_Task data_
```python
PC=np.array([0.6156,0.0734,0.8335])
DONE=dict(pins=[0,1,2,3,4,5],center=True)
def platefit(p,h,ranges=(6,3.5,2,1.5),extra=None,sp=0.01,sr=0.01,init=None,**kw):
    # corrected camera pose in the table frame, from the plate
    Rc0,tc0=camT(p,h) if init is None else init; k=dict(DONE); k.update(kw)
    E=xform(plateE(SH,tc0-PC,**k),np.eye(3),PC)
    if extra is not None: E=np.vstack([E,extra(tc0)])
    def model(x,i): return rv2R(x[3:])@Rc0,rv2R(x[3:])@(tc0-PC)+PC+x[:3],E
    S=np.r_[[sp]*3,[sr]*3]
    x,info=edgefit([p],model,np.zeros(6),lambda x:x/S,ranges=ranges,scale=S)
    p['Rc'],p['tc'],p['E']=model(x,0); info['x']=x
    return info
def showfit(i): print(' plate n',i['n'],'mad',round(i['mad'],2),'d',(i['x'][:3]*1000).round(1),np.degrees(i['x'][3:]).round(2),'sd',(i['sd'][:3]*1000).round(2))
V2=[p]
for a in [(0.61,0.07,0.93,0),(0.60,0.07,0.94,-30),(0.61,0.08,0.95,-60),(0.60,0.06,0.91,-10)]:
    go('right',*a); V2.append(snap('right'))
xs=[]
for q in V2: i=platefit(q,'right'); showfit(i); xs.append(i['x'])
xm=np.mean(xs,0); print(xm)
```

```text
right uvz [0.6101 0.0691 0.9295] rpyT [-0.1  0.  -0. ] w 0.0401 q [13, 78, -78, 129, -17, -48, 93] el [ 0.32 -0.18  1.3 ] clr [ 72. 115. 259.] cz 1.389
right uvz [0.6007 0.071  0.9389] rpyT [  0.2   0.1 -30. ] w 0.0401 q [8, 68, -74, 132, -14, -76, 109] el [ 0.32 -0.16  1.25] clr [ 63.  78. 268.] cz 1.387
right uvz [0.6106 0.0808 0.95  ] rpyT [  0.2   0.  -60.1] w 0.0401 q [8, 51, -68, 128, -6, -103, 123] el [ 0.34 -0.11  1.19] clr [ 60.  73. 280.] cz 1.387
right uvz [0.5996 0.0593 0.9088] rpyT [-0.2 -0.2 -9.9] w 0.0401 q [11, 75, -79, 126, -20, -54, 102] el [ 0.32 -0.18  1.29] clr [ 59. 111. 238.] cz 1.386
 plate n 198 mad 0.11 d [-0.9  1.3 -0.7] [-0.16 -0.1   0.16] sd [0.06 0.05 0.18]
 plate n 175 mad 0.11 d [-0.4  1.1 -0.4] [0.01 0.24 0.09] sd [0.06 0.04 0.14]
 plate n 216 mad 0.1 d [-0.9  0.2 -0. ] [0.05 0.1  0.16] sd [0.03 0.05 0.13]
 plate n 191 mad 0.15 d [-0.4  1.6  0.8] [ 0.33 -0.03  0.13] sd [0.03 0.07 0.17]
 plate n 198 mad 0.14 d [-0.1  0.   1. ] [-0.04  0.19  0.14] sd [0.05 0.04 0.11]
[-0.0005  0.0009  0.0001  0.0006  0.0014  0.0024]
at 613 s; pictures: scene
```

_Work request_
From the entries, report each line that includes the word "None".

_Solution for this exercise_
def platefit(p,h,ranges=(6,3.5,2,1.5),extra=None,sp=0.01,sr=0.01,init=None,**kw):
    Rc0,tc0=camT(p,h) if init is None else init; k=dict(DONE); k.update(kw)
    if extra is not None: E=np.vstack([E,extra(tc0)])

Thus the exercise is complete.